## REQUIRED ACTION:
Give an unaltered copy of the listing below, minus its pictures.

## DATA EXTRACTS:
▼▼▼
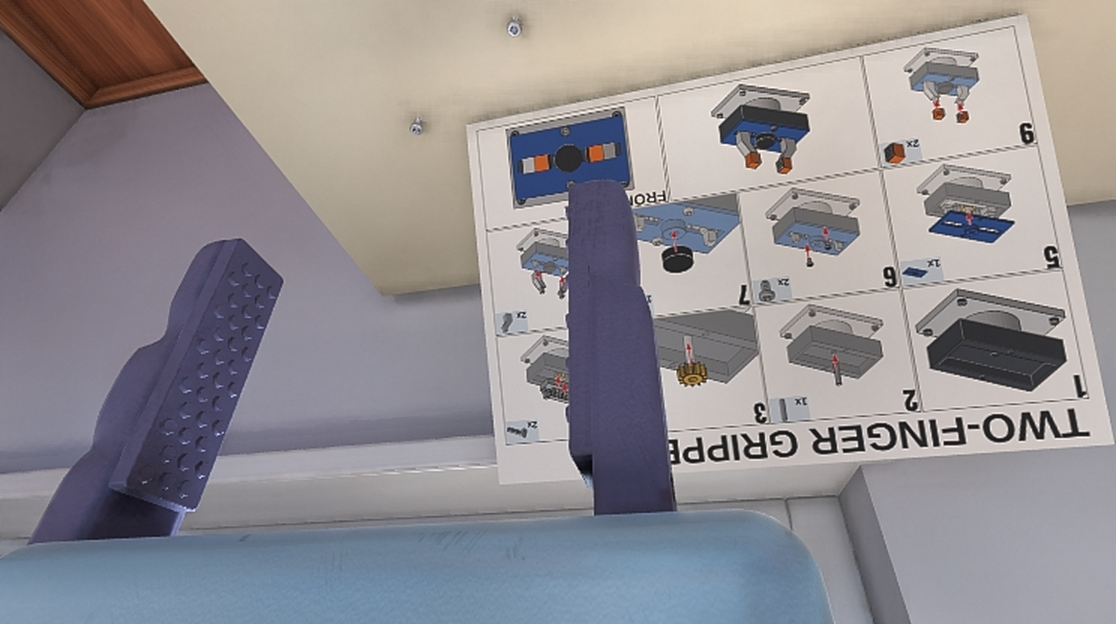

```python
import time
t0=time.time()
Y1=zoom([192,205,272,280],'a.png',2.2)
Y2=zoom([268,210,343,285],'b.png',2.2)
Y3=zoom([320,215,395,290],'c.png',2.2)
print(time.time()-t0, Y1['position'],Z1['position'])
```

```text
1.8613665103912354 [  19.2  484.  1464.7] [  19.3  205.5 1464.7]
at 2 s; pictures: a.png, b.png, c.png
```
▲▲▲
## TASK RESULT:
```python
import time
t0=time.time()
Y1=zoom([192,205,272,280],'a.png',2.2)
Y2=zoom([268,210,343,285],'b.png',2.2)
Y3=zoom([320,215,395,290],'c.png',2.2)
print(time.time()-t0, Y1['position'],Z1['position'])
```

```text
1.8613665103912354 [  19.2  484.  1464.7] [  19.3  205.5 1464.7]
at 2 s; pictures: a.png, b.png, c.png
```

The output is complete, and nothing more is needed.